Like most cells, uterine smooth muscle cells display different differentiation and proliferation characteristics under 2-D and 3-D culture conditions. To further understand the culture behavior of uterine smooth muscle cells, we sought ways to control media flow, scaffold density, and local environmental conditions known to influence cell development. We selected hTERT immortalized myometrial smooth muscle cells (hTERT) as a cell line model for uterine smooth muscle due to the stability and consistent proliferation properties.
To control for the structural factors of the scaffold, we investigated growth on glass wool as a model. Glass wool may enhance nuclear pleomorphism of mesothelial cells [1], however we propose that glass wool offers three key advantages: 1. The known adhesion characteristics of glass; 2. Order-of-magnitude (although not precise) control over mesh dimensions; 3. Absolute structural and chemical stability over time.

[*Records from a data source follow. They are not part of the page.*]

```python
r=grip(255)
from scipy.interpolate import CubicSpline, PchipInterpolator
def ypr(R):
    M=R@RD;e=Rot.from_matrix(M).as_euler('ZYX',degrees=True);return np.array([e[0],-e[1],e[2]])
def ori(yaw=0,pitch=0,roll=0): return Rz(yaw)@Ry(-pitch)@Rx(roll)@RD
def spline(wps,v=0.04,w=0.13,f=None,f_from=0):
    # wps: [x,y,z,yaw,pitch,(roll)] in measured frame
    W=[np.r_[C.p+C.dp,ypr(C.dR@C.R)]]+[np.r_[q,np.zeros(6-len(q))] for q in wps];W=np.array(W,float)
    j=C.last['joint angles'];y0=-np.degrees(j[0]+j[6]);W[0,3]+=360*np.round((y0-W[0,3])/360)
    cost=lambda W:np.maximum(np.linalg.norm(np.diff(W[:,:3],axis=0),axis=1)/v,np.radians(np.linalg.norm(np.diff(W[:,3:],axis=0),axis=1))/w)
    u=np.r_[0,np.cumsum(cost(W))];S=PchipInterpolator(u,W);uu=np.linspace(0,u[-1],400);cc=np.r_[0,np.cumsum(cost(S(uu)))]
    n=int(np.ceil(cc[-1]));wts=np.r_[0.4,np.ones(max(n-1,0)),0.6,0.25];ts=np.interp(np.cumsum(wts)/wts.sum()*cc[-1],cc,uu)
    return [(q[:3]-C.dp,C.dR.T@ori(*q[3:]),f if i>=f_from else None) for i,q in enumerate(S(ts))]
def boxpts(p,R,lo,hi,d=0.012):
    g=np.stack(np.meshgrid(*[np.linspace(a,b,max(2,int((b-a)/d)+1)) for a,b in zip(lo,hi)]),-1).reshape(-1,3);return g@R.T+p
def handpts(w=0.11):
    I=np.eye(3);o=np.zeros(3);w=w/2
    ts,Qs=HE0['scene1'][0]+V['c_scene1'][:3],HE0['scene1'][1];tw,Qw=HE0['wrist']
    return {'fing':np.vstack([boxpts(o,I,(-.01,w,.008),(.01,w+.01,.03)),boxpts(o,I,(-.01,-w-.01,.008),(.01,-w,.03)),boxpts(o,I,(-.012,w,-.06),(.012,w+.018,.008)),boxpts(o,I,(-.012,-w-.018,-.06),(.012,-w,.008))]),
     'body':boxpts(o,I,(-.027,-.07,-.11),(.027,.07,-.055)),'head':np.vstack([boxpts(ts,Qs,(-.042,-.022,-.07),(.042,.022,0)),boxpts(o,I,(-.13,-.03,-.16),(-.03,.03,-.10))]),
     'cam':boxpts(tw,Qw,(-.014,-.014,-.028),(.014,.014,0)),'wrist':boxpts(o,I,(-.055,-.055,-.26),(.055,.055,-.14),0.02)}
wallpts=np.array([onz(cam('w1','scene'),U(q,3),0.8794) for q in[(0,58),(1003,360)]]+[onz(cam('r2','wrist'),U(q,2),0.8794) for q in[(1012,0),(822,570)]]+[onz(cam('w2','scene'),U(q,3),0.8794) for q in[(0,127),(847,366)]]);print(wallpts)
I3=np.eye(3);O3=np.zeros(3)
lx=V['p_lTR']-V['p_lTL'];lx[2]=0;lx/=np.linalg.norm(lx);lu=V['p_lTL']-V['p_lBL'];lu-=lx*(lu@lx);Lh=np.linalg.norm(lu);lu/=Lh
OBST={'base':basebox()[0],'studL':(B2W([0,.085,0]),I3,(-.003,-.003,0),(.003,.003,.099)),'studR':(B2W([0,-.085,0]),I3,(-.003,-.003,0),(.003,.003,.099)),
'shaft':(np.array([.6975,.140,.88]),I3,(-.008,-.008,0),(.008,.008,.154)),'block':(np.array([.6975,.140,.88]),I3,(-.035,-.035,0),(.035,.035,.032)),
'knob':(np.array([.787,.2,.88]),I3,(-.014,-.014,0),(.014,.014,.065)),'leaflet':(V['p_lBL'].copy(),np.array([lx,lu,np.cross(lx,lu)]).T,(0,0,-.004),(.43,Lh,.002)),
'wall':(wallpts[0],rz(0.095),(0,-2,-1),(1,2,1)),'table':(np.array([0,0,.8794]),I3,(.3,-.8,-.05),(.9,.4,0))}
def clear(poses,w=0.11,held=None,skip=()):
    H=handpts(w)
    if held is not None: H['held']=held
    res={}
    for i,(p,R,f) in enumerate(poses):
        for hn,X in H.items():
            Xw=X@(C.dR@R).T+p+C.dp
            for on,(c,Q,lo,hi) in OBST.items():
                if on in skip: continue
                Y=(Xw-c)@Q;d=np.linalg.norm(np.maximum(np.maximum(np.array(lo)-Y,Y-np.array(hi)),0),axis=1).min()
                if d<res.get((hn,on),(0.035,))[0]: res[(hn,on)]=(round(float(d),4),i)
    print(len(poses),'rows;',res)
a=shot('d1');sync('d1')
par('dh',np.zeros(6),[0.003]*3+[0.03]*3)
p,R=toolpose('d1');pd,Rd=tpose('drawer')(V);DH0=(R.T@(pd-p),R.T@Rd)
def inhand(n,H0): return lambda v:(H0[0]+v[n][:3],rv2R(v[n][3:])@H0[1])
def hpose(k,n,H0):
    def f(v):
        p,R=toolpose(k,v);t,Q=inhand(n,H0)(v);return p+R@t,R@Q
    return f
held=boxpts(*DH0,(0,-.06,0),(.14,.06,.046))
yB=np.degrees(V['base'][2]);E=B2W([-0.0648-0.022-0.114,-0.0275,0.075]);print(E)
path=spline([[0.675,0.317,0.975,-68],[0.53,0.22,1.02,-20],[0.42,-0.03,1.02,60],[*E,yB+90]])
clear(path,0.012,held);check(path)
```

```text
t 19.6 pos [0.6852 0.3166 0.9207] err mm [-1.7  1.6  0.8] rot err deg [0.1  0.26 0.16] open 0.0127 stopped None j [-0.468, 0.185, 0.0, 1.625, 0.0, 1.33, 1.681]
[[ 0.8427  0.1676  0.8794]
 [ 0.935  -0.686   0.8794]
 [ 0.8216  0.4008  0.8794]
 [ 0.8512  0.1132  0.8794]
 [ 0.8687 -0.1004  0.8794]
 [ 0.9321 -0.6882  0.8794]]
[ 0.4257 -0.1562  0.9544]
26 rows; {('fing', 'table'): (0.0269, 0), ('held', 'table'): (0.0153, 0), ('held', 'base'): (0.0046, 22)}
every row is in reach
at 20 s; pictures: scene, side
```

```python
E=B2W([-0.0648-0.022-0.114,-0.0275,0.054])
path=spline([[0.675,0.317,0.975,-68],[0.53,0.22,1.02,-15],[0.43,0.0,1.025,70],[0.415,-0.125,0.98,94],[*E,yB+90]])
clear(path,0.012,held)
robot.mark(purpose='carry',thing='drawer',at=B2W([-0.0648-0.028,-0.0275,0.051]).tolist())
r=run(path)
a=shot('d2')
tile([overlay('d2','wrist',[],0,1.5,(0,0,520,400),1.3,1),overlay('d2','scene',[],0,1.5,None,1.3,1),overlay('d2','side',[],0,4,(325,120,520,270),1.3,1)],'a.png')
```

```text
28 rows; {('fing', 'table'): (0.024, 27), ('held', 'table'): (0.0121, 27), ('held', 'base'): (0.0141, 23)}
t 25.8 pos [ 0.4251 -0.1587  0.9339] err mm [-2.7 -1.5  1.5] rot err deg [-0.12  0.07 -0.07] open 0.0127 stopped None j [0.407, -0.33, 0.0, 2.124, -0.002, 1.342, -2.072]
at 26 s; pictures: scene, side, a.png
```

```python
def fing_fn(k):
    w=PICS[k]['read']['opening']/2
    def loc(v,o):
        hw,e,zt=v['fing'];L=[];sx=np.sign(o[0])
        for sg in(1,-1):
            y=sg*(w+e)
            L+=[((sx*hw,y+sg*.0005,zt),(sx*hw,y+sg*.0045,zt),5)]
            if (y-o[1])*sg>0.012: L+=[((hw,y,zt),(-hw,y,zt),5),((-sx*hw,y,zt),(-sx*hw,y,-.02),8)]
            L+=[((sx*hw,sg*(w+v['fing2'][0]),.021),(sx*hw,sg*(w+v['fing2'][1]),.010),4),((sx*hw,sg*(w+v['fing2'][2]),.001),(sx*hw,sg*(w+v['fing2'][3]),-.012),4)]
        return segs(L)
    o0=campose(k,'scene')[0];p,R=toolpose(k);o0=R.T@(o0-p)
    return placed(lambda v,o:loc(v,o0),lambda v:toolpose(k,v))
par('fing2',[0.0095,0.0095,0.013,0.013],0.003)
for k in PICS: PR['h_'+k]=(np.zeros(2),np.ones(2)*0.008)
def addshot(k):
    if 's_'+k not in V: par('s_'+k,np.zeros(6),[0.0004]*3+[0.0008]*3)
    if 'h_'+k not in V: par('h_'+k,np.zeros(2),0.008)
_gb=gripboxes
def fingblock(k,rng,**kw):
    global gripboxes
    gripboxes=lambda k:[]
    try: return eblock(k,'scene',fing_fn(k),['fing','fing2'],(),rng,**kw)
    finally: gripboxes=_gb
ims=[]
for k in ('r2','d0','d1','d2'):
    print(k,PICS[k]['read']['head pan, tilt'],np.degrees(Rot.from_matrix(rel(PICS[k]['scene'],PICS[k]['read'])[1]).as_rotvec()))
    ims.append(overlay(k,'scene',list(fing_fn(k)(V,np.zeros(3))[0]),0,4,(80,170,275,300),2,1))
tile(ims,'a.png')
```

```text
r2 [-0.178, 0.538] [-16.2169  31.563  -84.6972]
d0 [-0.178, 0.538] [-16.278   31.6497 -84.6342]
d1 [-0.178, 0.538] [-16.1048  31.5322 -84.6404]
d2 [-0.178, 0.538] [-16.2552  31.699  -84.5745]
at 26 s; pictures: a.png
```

We found hTERT cells adhered and proliferated on glass wool fibers. Removal of the cells in high yield from the glass wool remains a challenge. However, on a per-cell basis, assessments of protein density, proliferation markers, and contraction-associated proteins are feasible under 3-D culture conditions designed to systematically modulate cellular proliferation/differentiation.
While glass wool will not be the ideal scaffold choice for creation of an implantable engineered tissue, it allows the study of cellular responses without the confounding effects of time-dependent variations of cell-scaffold interactions, and hence allows separation of these key experimental variables. This information will provide the basis for understanding the confounding effects of non-glass substrates in long-term 3-D culture.
References:
[1] Pelin K, Kivipensas P, Linnainmaa K. Effects of asbestos and man-made vitreous fibers on cell division in cultured human mesothelial cells in comparison to rodent cells. Environ Mol Mutagen. 1995;25(2):118-25.